In the General Election, Keir Starmer and Co appealed to the section of the electorate that wanted to punish the Tories – and fair enough, so say all of us. But since then, they have enthusiastically taken up the same policies, only faster, harder and with gusto, expecting a different result.

Still, nothing sums up their 72 dismal days in office more than ‘Frockgate’. First we discovered that Labour peer and donor Waheed Alli had donated tens of thousands of pounds of ‘work clothing’ to kit out Sir Keir. Then The Sunday Times revealed this weekend that the prime minister had failed to declare that Alli has been buying clothes for Lady Victoria Starmer, too.

It is weird that as you get wealthier and more successful, you get more free stuff. When I started working in TV, I reflected ruefully that the free dinners I received now and again would have been a lot more appreciated when I was eating Asda-brand baked beans from a tin.

But still. Didn’t Lord Alli dispensing goodies strike Starmer as a liability? It’s so tone deaf, so egregiously inept. Look at the clearly furious ministers sent out to do the defensive media rounds – border-security minister Angela Eagle was snappy as a turtle on Times Radio, and looked like she had just swallowed a dingo’s testicle on a bushtucker trial. Paymaster general Nick Thomas-Symonds, appearing on GB News, just couldn’t keep microexpressions of pure savage rage from flickering across his face. It was like watching a boiling pot where the lid might fly off at any moment. Only foreign secretary David Lammy managed not to look embarrassed, and only because he is so stupid. Speaking on Sky News, he even advanced the bizarre theory that it was all perfectly reasonable because, after all, US first ladies supposedly get a glamour allowance (they don’t). Now that it has been revealed that the Starmers got free VIP seats to see Taylor Swift, I look forward to seeing Lammy saying that this is also absolutely fine, as after all there isn’t a taxpayer-funded budget for the PM’s vital attendance at gigs given by petite popstrels.

When directly challenged himself on Monday, Starmer did the naff lawyers’ trick of pretending to answer the question that was asked while answering a totally different question. He shifted the goalposts from the gowns to the reasonable security concerns around him attending football matches in the stands like anybody else. Fair enough. But are there reasonable security concerns about sending a spad down Primark with a couple of tenners to get something nice for the missus?
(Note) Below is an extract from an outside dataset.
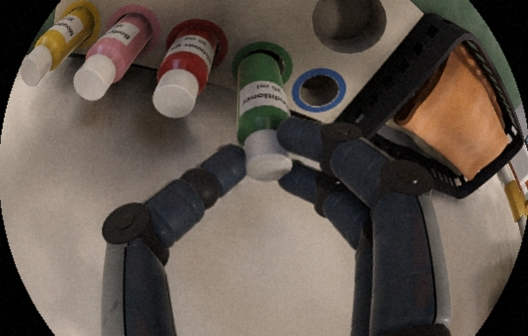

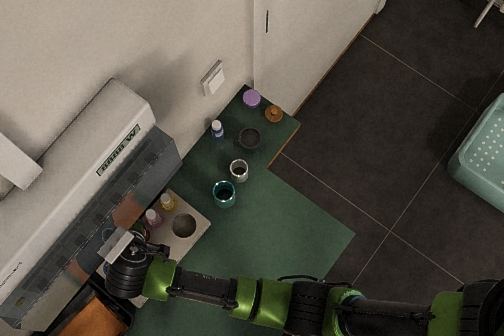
As ever, Starmer has tried to make this all about compliance with the rules. Those beautiful, beautiful rules. For the former lawyer, political leadership is just an extension of law. Everything is an extension of the law. Lovely law. Rich, creamy law. Saying ‘I didn’t technically break any of the rules’ might impress the beak or Starmer’s hair-splitting legal mates, but it doesn’t cut the mustard in the court of public opinion. Because what we now call the ‘optics’ of getting freebie designer gear are appalling.

Starmer may know the letter of the law but, as with his taking offence to audience laughter at his ‘my father was a toolmaker’ schtick, he doesn’t seem to understand very basic social rules. If you or I had made such a song and dance about Boris’s fancy wallpaper in the No10 flat, and hinted that a few sheets of Vymura would’ve done the trick perfectly adequately, then surely a multi-millionaire peer of the realm bunging sexy specs and glitzy gladrags our way would have set a little alarm bell ringing? If I had accepted fancy goods while simultaneously ripping a few measly quid from the frozen claws of pensioners, I would flush so red you would see me from space. As for Lady Starmer turning up at, of all places, London Fashion Week the Monday after the story broke – that surely takes the 2024 award for brass neck.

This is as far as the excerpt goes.